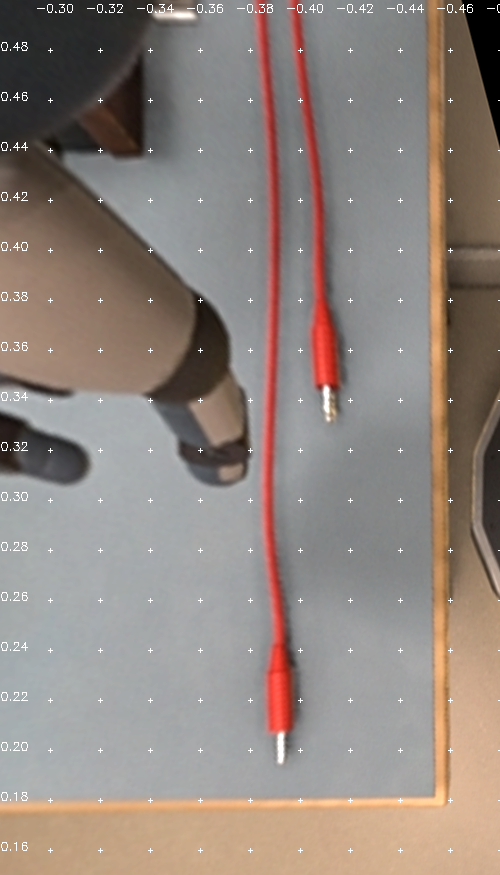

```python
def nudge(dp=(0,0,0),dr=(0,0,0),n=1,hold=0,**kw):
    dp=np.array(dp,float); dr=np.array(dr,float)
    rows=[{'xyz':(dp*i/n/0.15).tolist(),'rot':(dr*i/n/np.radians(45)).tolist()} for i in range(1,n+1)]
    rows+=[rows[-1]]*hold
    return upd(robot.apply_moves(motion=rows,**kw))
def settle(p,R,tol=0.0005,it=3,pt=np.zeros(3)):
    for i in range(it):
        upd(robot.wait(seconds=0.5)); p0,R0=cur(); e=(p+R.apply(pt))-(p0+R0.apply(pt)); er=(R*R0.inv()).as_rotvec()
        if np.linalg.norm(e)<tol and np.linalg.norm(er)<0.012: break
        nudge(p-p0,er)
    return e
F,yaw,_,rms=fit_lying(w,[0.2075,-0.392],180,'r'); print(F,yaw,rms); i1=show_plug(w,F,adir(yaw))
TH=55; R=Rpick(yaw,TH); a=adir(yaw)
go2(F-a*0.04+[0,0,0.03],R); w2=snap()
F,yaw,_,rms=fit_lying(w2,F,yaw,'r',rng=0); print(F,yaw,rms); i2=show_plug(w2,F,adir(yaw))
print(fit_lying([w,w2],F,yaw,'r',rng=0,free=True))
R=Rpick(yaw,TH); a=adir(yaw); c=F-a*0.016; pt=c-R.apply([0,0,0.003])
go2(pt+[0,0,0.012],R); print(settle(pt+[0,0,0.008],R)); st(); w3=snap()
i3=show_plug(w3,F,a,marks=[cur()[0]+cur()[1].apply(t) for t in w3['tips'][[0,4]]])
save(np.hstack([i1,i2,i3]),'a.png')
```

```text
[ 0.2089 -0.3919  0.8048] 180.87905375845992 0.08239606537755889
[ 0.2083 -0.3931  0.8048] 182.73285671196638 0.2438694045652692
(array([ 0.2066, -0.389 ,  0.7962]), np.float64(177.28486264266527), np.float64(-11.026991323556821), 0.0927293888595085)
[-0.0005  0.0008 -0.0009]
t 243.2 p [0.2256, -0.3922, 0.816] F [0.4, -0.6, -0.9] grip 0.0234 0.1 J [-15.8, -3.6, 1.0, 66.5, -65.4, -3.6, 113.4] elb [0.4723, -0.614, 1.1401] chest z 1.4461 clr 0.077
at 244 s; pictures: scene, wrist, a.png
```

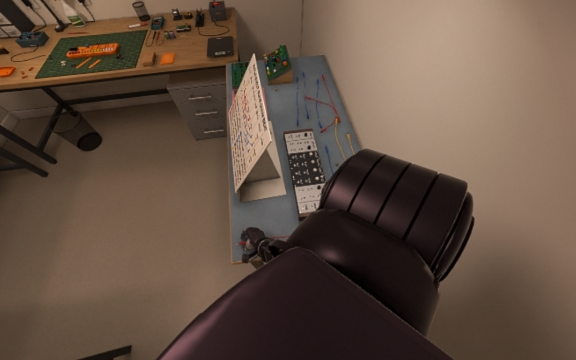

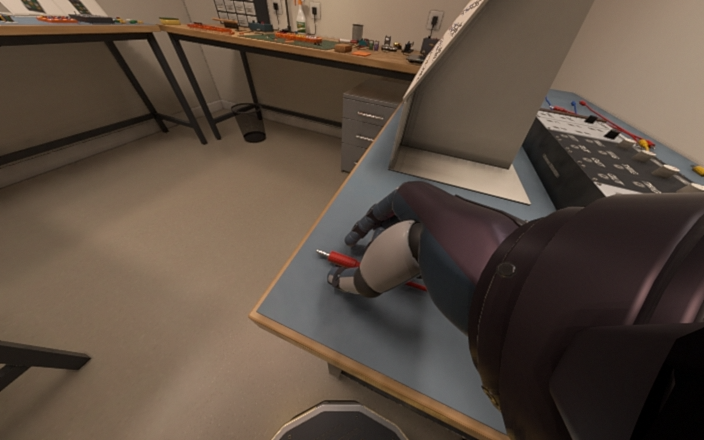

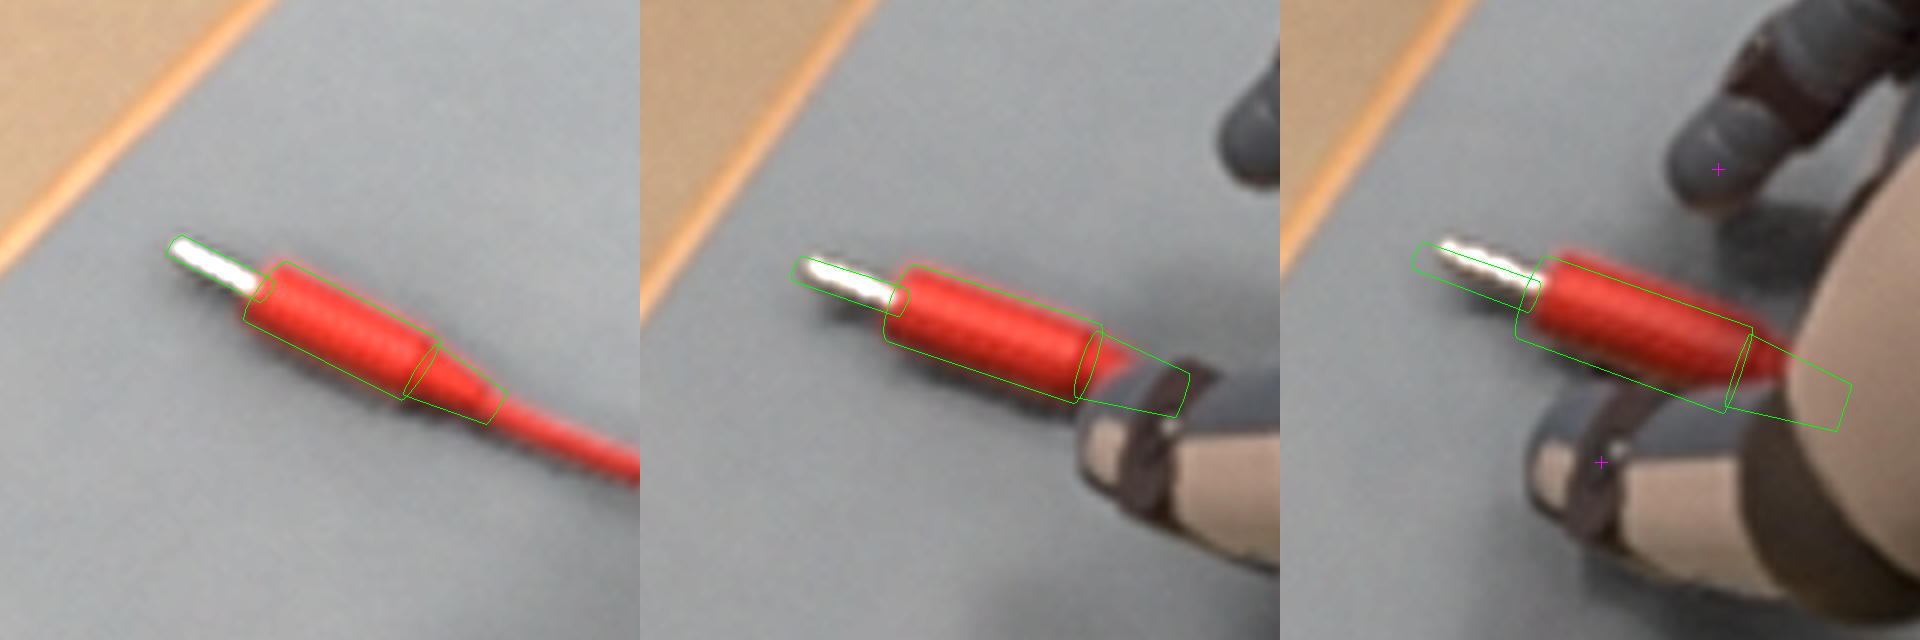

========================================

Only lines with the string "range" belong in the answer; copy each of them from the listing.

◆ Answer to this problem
    rows=[{'xyz':(dp*i/n/0.15).tolist(),'rot':(dr*i/n/np.radians(45)).tolist()} for i in range(1,n+1)]
    for i in range(it):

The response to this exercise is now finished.